A continent-wide version of that would necessarily sever these ties altogether. (Who would get relegated, to where?) Elite football would become formally, as well as de facto, an oligarchy of extremely wealthy clubs. Everything else would be reduced to the status of minor-league baseball in America - effectively a proving ground for new ‘talent’. Some of that infrastructure already exists, with owners (including the Abu Dhabi crowd that owns City and, of course, Red Bull) acquiring a growing portfolio of clubs, and the best players being siphoned upwards into the elite outfits - a cheaper option than wrestling with super-agents and rival teams on the open transfer market. In baseball, this system is close to a century old, and is charmingly called ‘farming’.

Class element

Part of the urgency of the situation for City, then, is that a lot may depend on who has a seat when the music stops on football as we know it. And part of the urgency for Uefa is making sure that it is integral to this brave new world, which is by no means guaranteed. Few enough people doubt that this will happen one way or another, so obviously is it the terminal point of the game’s development over the last three decades.

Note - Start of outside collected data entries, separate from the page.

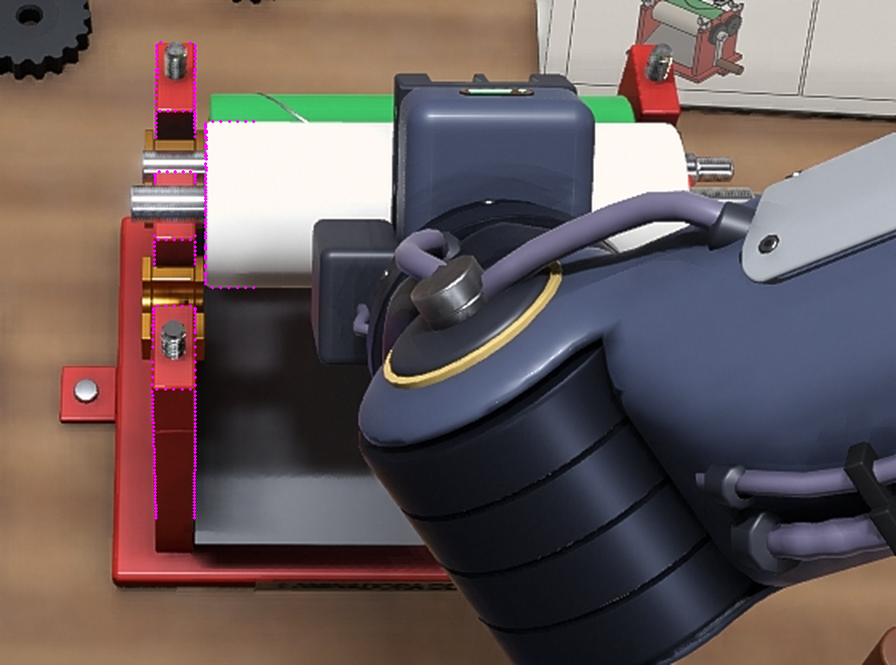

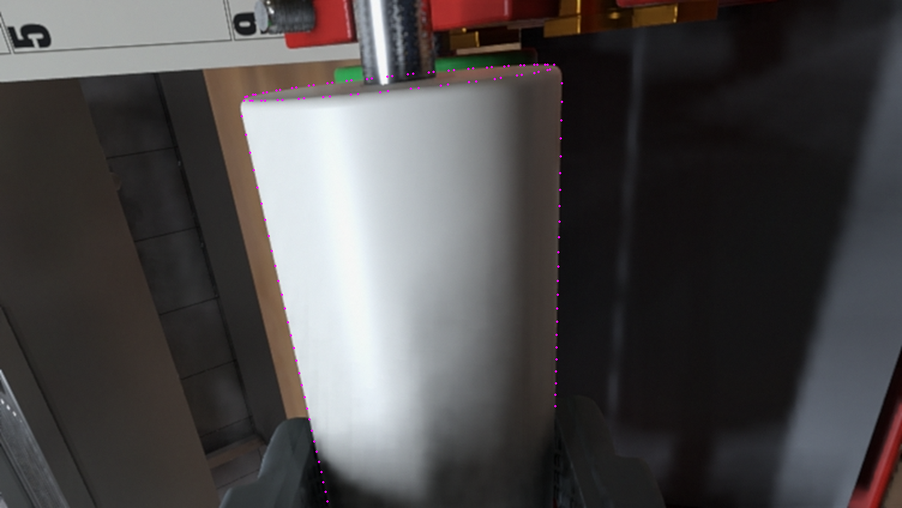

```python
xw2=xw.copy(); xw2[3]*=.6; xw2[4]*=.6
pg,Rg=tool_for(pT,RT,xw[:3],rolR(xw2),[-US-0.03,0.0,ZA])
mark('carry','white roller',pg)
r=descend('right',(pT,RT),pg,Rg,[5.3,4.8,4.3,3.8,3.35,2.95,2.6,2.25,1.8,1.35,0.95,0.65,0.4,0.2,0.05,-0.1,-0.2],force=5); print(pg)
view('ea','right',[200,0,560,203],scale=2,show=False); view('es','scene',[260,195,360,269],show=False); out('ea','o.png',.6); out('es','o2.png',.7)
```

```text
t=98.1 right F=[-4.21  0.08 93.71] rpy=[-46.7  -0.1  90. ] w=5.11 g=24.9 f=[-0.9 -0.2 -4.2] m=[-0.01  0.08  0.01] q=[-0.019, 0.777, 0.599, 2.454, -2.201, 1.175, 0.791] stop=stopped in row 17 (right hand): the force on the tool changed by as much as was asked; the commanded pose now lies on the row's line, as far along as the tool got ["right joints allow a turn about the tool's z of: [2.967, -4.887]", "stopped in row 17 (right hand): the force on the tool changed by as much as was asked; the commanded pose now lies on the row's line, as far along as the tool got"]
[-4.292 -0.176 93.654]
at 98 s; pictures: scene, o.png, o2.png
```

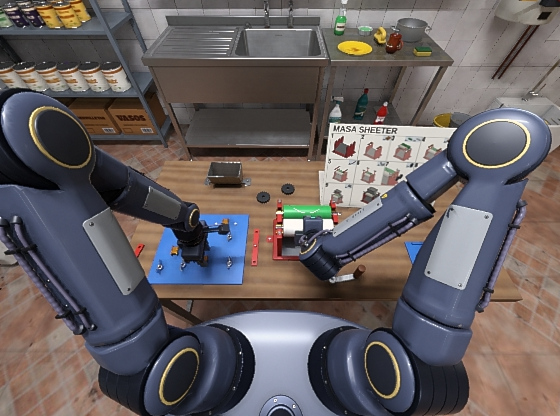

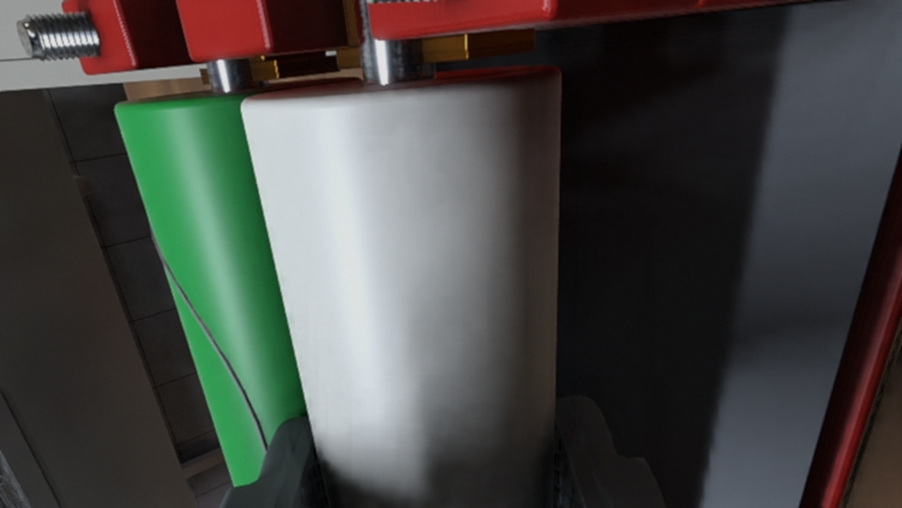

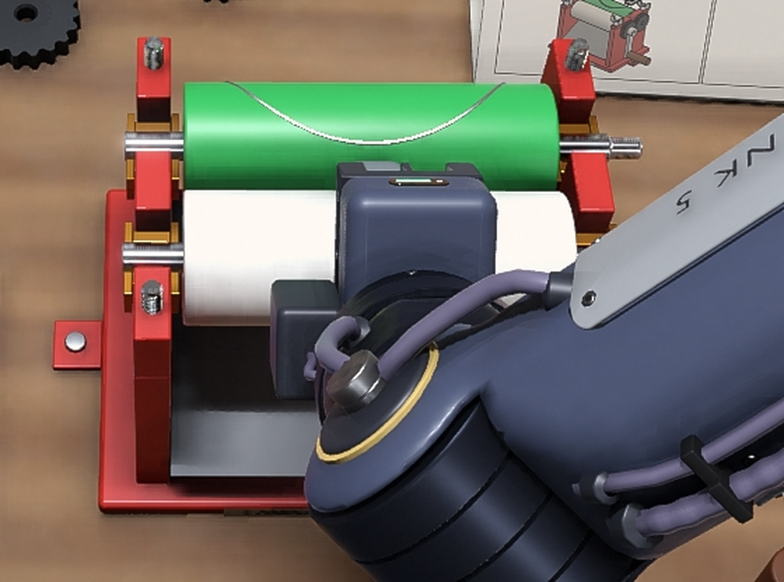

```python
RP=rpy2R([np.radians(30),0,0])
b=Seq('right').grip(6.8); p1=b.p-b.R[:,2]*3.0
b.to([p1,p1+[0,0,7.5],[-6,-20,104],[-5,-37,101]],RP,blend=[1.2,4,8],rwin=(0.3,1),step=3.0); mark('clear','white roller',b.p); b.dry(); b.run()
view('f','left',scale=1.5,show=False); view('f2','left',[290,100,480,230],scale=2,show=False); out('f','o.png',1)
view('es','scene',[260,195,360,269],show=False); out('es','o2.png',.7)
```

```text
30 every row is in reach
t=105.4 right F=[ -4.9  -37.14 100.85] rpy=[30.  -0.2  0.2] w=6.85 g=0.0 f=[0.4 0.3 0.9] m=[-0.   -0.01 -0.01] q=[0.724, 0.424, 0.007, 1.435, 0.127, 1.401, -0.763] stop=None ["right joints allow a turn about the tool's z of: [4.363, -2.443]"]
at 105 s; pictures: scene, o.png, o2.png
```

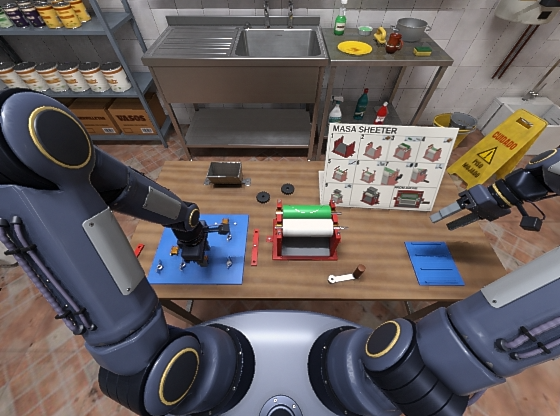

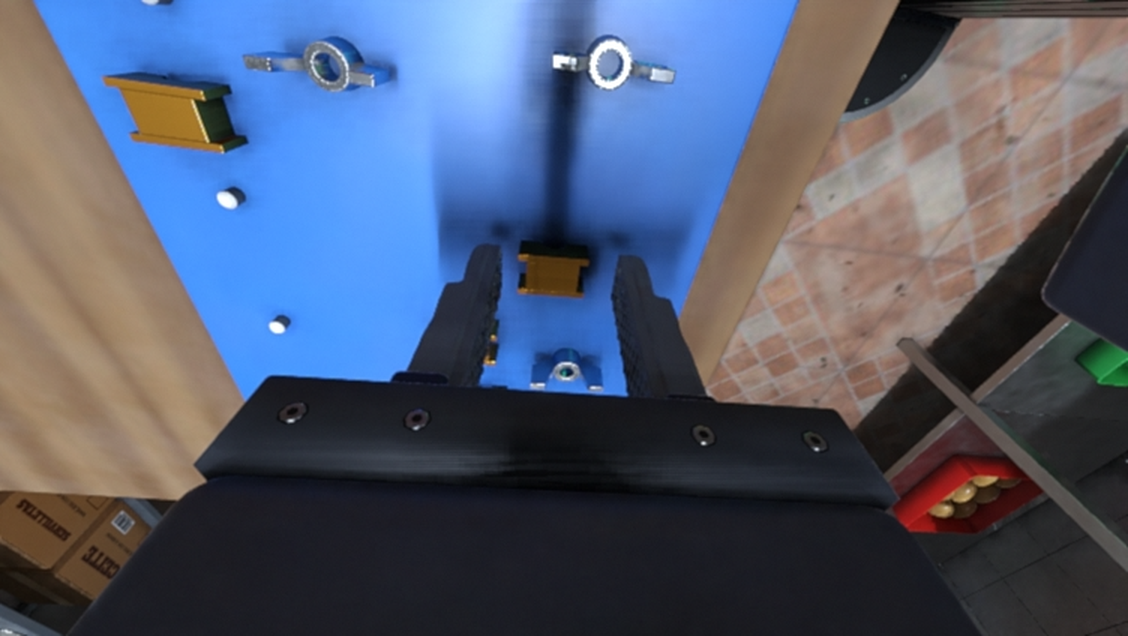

Football, certainly throughout its modern history, has always had an edge of class struggle, beginning with the expropriation of a traditional peasant game by the English public schools and its codification by such types, which was partially reversed by the successive revolutions in play and organisation imposed by teams of working class men in Scotland and England. As the game spread to other countries, it did so confusingly in both forms at once; the public school elite heritage is visible in team names like Newell’s Old Boys (Argentina) and Young Boys (Switzerland). The proletarian and otherwise plebeian side shows up in the slum boys who became some of the great individual geniuses of the game in Brazil; the importance in the English game of overtly socialist managers like Brian Clough, Bill Shankly and even Alex Ferguson; and in the profile above all of football supporters in the game’s strongholds.

Its expropriation by the old elite of the public schools was abortive, then; the more recent raid on the most universally successful form of mass popular culture outside of the major world religions (not necessarily outside of them, depending on who you ask ... ) by those elites’ successors - the financiers, media moguls and their fossil-fuel-oligarch friends - is rapidly reaching its completion.

Football fans are historically underserved by the left, which is suspicious of the apparently divisive tribalism of ultra-culture and - more and more - of the promotion of a shallow, acquisitive consumerism, as the players get richer and more flash (to say nothing of the lingering spectre of racism and sexism in the stands, and quasi-fascist groupings like the English Defence League and Democratic Football Lads Alliance). The few bright spots are the overtly leftwing clubs - notably Hamburg’s FC Sankt Pauli, who have a vibrant following in global antifa circles.

Nevertheless, there is a real ground for this unease, but it becomes a self-fulfilling prophecy: one more piece of evidence for demagogues to cite, when they decry the left as fundamentally middle class, and implicitly or explicitly opposing a mythical ‘working class culture’ which is macho, patriotic and whatever else; making football culture more alienating to the left; and so on.

Labour’s election manifesto in December did contain a whole section on reforms to football, which aimed to mitigate the kleptocratic side of the game, and, while it was good of the inveterate Arsenal fan, Jeremy Corbyn, to actually try, the actual policy prescriptions were extremely modest - not even going so far as the existing German system on fan ownership, for example.

The revolutionary left ought not to be so timid: football’s disastrous marriage to money must be annulled entirely. The changes to the game will be considerable, but it will be ours again.